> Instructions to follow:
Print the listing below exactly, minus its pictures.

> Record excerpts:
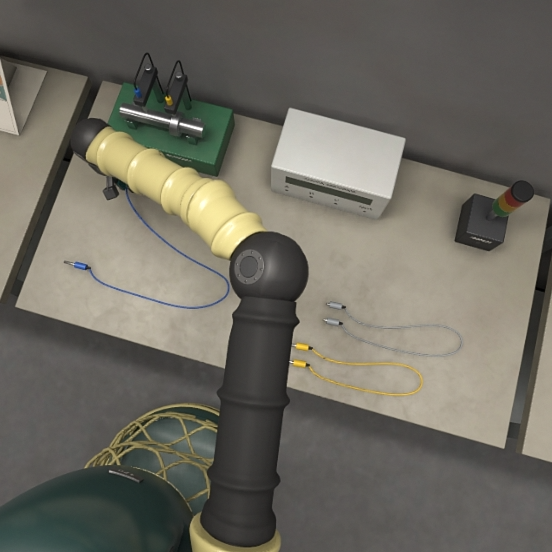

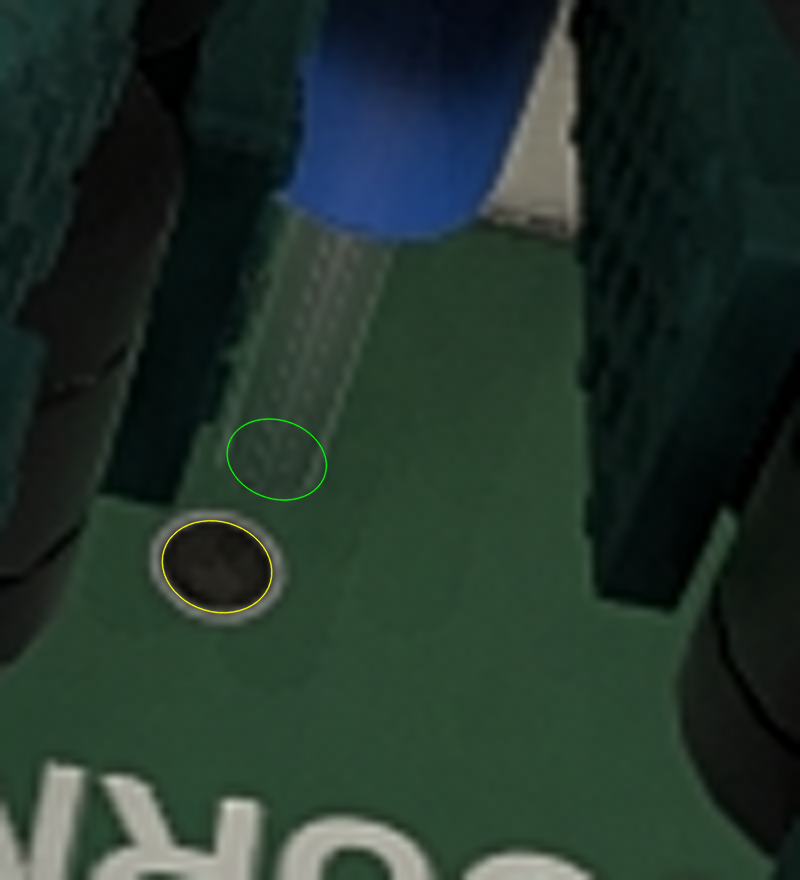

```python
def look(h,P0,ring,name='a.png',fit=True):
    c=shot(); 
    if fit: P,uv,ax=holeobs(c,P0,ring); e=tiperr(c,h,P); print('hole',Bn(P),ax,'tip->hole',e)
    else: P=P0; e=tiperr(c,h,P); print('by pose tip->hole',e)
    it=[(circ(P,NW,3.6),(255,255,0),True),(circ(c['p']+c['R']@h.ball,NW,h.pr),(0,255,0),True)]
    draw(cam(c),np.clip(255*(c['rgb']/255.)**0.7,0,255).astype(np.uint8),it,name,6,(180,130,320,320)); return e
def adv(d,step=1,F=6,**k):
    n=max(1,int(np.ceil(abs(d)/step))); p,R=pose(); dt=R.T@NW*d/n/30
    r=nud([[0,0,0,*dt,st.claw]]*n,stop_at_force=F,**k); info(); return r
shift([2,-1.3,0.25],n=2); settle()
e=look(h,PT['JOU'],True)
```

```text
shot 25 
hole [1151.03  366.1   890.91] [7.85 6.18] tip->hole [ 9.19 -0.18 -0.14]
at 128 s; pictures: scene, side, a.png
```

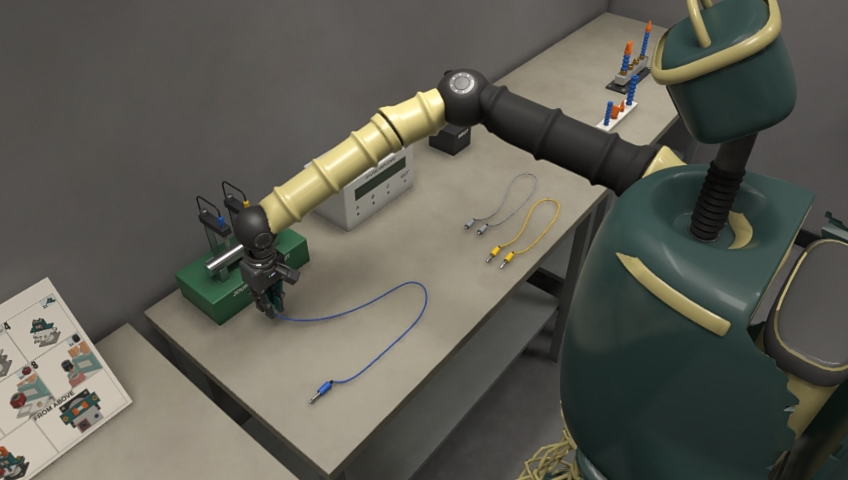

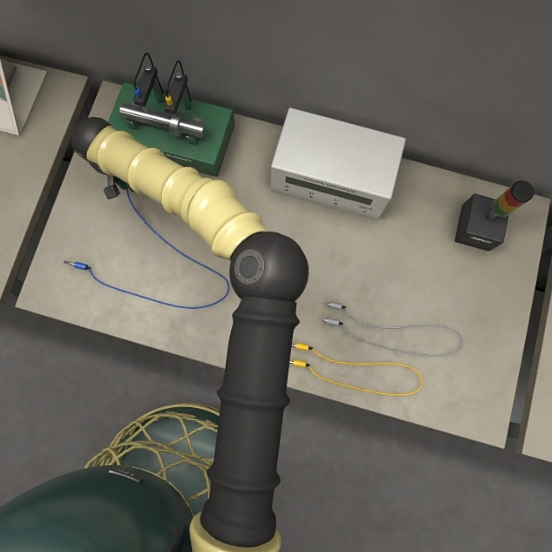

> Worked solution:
```python
def look(h,P0,ring,name='a.png',fit=True):
    c=shot(); 
    if fit: P,uv,ax=holeobs(c,P0,ring); e=tiperr(c,h,P); print('hole',Bn(P),ax,'tip->hole',e)
    else: P=P0; e=tiperr(c,h,P); print('by pose tip->hole',e)
    it=[(circ(P,NW,3.6),(255,255,0),True),(circ(c['p']+c['R']@h.ball,NW,h.pr),(0,255,0),True)]
    draw(cam(c),np.clip(255*(c['rgb']/255.)**0.7,0,255).astype(np.uint8),it,name,6,(180,130,320,320)); return e
def adv(d,step=1,F=6,**k):
    n=max(1,int(np.ceil(abs(d)/step))); p,R=pose(); dt=R.T@NW*d/n/30
    r=nud([[0,0,0,*dt,st.claw]]*n,stop_at_force=F,**k); info(); return r
shift([2,-1.3,0.25],n=2); settle()
e=look(h,PT['JOU'],True)
```

```text
shot 25 
hole [1151.03  366.1   890.91] [7.85 6.18] tip->hole [ 9.19 -0.18 -0.14]
at 128 s; pictures: scene, side, a.png
```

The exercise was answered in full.